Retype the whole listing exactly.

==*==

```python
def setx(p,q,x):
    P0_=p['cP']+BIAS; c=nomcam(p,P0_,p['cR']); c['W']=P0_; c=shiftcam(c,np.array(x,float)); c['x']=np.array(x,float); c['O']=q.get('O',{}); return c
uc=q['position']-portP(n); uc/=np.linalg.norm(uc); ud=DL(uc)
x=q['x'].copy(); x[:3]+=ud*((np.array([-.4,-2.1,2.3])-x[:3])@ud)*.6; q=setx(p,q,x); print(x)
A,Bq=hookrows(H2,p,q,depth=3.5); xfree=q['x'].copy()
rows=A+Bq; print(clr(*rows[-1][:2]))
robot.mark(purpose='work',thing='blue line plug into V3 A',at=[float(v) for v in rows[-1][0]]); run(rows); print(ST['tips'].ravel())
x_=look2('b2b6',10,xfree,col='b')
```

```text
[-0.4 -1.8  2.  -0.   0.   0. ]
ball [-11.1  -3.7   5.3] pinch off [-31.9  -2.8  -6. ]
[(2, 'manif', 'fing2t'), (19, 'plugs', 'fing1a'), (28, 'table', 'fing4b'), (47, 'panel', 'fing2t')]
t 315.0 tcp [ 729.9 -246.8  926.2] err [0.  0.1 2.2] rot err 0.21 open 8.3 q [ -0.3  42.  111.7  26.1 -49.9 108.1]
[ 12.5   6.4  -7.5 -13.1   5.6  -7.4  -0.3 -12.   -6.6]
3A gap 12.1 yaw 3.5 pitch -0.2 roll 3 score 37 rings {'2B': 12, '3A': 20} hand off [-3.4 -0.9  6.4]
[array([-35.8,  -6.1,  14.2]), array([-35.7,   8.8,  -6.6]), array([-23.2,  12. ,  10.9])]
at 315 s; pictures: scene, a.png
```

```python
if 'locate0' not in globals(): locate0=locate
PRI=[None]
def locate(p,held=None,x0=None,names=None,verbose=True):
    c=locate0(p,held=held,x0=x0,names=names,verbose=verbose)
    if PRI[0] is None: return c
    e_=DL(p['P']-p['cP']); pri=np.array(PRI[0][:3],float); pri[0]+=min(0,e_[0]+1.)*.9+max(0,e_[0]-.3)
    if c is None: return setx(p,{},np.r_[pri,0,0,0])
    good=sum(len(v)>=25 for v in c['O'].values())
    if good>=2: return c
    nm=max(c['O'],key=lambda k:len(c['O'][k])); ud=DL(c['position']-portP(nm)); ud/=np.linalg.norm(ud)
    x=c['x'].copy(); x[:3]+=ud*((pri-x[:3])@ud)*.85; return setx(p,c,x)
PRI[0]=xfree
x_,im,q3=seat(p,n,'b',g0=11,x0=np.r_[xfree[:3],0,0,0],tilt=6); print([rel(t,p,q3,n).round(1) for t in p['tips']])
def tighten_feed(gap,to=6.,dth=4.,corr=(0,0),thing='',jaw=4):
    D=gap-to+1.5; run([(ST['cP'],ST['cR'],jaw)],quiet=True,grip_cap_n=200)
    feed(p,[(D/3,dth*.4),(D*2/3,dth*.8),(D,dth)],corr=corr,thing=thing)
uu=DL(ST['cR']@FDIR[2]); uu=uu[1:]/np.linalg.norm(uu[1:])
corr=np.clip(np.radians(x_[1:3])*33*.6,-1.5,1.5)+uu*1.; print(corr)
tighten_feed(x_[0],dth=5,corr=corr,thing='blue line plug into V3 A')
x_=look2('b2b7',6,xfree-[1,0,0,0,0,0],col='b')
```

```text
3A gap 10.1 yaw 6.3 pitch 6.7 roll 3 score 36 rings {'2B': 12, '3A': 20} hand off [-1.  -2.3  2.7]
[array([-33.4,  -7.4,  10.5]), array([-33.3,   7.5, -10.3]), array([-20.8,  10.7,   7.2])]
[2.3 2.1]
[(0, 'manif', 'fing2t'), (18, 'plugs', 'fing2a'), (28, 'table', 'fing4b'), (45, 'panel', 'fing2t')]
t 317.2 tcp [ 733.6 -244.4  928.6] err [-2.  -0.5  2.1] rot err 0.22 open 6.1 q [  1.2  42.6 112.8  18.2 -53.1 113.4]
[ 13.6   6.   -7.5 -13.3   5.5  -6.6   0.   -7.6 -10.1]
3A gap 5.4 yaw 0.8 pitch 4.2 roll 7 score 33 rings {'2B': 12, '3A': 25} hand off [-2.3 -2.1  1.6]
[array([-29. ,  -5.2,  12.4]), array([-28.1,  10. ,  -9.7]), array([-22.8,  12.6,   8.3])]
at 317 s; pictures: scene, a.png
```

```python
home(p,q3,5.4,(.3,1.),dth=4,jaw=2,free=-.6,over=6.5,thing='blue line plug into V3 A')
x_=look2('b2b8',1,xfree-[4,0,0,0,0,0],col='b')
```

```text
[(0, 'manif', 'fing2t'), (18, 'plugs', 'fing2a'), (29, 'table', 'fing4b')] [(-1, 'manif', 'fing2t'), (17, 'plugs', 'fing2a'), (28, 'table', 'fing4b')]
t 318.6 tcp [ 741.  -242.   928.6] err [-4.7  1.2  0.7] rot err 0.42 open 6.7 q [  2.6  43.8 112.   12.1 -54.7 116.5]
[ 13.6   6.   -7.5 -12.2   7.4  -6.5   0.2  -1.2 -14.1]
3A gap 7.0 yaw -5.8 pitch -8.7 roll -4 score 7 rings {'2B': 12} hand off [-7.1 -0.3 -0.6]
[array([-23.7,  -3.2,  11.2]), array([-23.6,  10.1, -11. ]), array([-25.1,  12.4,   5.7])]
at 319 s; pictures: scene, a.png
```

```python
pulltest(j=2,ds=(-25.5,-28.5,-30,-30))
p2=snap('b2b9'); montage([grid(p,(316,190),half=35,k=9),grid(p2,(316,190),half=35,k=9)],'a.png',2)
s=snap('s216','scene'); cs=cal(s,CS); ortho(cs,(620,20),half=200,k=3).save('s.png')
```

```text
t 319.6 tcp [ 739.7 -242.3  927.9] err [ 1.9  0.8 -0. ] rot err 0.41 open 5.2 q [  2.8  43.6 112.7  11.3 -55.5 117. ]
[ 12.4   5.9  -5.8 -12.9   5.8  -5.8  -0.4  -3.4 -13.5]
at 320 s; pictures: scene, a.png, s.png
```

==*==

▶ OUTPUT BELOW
```python
def setx(p,q,x):
    P0_=p['cP']+BIAS; c=nomcam(p,P0_,p['cR']); c['W']=P0_; c=shiftcam(c,np.array(x,float)); c['x']=np.array(x,float); c['O']=q.get('O',{}); return c
uc=q['position']-portP(n); uc/=np.linalg.norm(uc); ud=DL(uc)
x=q['x'].copy(); x[:3]+=ud*((np.array([-.4,-2.1,2.3])-x[:3])@ud)*.6; q=setx(p,q,x); print(x)
A,Bq=hookrows(H2,p,q,depth=3.5); xfree=q['x'].copy()
rows=A+Bq; print(clr(*rows[-1][:2]))
robot.mark(purpose='work',thing='blue line plug into V3 A',at=[float(v) for v in rows[-1][0]]); run(rows); print(ST['tips'].ravel())
x_=look2('b2b6',10,xfree,col='b')
```

```text
[-0.4 -1.8  2.  -0.   0.   0. ]
ball [-11.1  -3.7   5.3] pinch off [-31.9  -2.8  -6. ]
[(2, 'manif', 'fing2t'), (19, 'plugs', 'fing1a'), (28, 'table', 'fing4b'), (47, 'panel', 'fing2t')]
t 315.0 tcp [ 729.9 -246.8  926.2] err [0.  0.1 2.2] rot err 0.21 open 8.3 q [ -0.3  42.  111.7  26.1 -49.9 108.1]
[ 12.5   6.4  -7.5 -13.1   5.6  -7.4  -0.3 -12.   -6.6]
3A gap 12.1 yaw 3.5 pitch -0.2 roll 3 score 37 rings {'2B': 12, '3A': 20} hand off [-3.4 -0.9  6.4]
[array([-35.8,  -6.1,  14.2]), array([-35.7,   8.8,  -6.6]), array([-23.2,  12. ,  10.9])]
at 315 s; pictures: scene, a.png
```

```python
if 'locate0' not in globals(): locate0=locate
PRI=[None]
def locate(p,held=None,x0=None,names=None,verbose=True):
    c=locate0(p,held=held,x0=x0,names=names,verbose=verbose)
    if PRI[0] is None: return c
    e_=DL(p['P']-p['cP']); pri=np.array(PRI[0][:3],float); pri[0]+=min(0,e_[0]+1.)*.9+max(0,e_[0]-.3)
    if c is None: return setx(p,{},np.r_[pri,0,0,0])
    good=sum(len(v)>=25 for v in c['O'].values())
    if good>=2: return c
    nm=max(c['O'],key=lambda k:len(c['O'][k])); ud=DL(c['position']-portP(nm)); ud/=np.linalg.norm(ud)
    x=c['x'].copy(); x[:3]+=ud*((pri-x[:3])@ud)*.85; return setx(p,c,x)
PRI[0]=xfree
x_,im,q3=seat(p,n,'b',g0=11,x0=np.r_[xfree[:3],0,0,0],tilt=6); print([rel(t,p,q3,n).round(1) for t in p['tips']])
def tighten_feed(gap,to=6.,dth=4.,corr=(0,0),thing='',jaw=4):
    D=gap-to+1.5; run([(ST['cP'],ST['cR'],jaw)],quiet=True,grip_cap_n=200)
    feed(p,[(D/3,dth*.4),(D*2/3,dth*.8),(D,dth)],corr=corr,thing=thing)
uu=DL(ST['cR']@FDIR[2]); uu=uu[1:]/np.linalg.norm(uu[1:])
corr=np.clip(np.radians(x_[1:3])*33*.6,-1.5,1.5)+uu*1.; print(corr)
tighten_feed(x_[0],dth=5,corr=corr,thing='blue line plug into V3 A')
x_=look2('b2b7',6,xfree-[1,0,0,0,0,0],col='b')
```

```text
3A gap 10.1 yaw 6.3 pitch 6.7 roll 3 score 36 rings {'2B': 12, '3A': 20} hand off [-1.  -2.3  2.7]
[array([-33.4,  -7.4,  10.5]), array([-33.3,   7.5, -10.3]), array([-20.8,  10.7,   7.2])]
[2.3 2.1]
[(0, 'manif', 'fing2t'), (18, 'plugs', 'fing2a'), (28, 'table', 'fing4b'), (45, 'panel', 'fing2t')]
t 317.2 tcp [ 733.6 -244.4  928.6] err [-2.  -0.5  2.1] rot err 0.22 open 6.1 q [  1.2  42.6 112.8  18.2 -53.1 113.4]
[ 13.6   6.   -7.5 -13.3   5.5  -6.6   0.   -7.6 -10.1]
3A gap 5.4 yaw 0.8 pitch 4.2 roll 7 score 33 rings {'2B': 12, '3A': 25} hand off [-2.3 -2.1  1.6]
[array([-29. ,  -5.2,  12.4]), array([-28.1,  10. ,  -9.7]), array([-22.8,  12.6,   8.3])]
at 317 s; pictures: scene, a.png
```

```python
home(p,q3,5.4,(.3,1.),dth=4,jaw=2,free=-.6,over=6.5,thing='blue line plug into V3 A')
x_=look2('b2b8',1,xfree-[4,0,0,0,0,0],col='b')
```

```text
[(0, 'manif', 'fing2t'), (18, 'plugs', 'fing2a'), (29, 'table', 'fing4b')] [(-1, 'manif', 'fing2t'), (17, 'plugs', 'fing2a'), (28, 'table', 'fing4b')]
t 318.6 tcp [ 741.  -242.   928.6] err [-4.7  1.2  0.7] rot err 0.42 open 6.7 q [  2.6  43.8 112.   12.1 -54.7 116.5]
[ 13.6   6.   -7.5 -12.2   7.4  -6.5   0.2  -1.2 -14.1]
3A gap 7.0 yaw -5.8 pitch -8.7 roll -4 score 7 rings {'2B': 12} hand off [-7.1 -0.3 -0.6]
[array([-23.7,  -3.2,  11.2]), array([-23.6,  10.1, -11. ]), array([-25.1,  12.4,   5.7])]
at 319 s; pictures: scene, a.png
```

```python
pulltest(j=2,ds=(-25.5,-28.5,-30,-30))
p2=snap('b2b9'); montage([grid(p,(316,190),half=35,k=9),grid(p2,(316,190),half=35,k=9)],'a.png',2)
s=snap('s216','scene'); cs=cal(s,CS); ortho(cs,(620,20),half=200,k=3).save('s.png')
```

```text
t 319.6 tcp [ 739.7 -242.3  927.9] err [ 1.9  0.8 -0. ] rot err 0.41 open 5.2 q [  2.8  43.6 112.7  11.3 -55.5 117. ]
[ 12.4   5.9  -5.8 -12.9   5.8  -5.8  -0.4  -3.4 -13.5]
at 320 s; pictures: scene, a.png, s.png
```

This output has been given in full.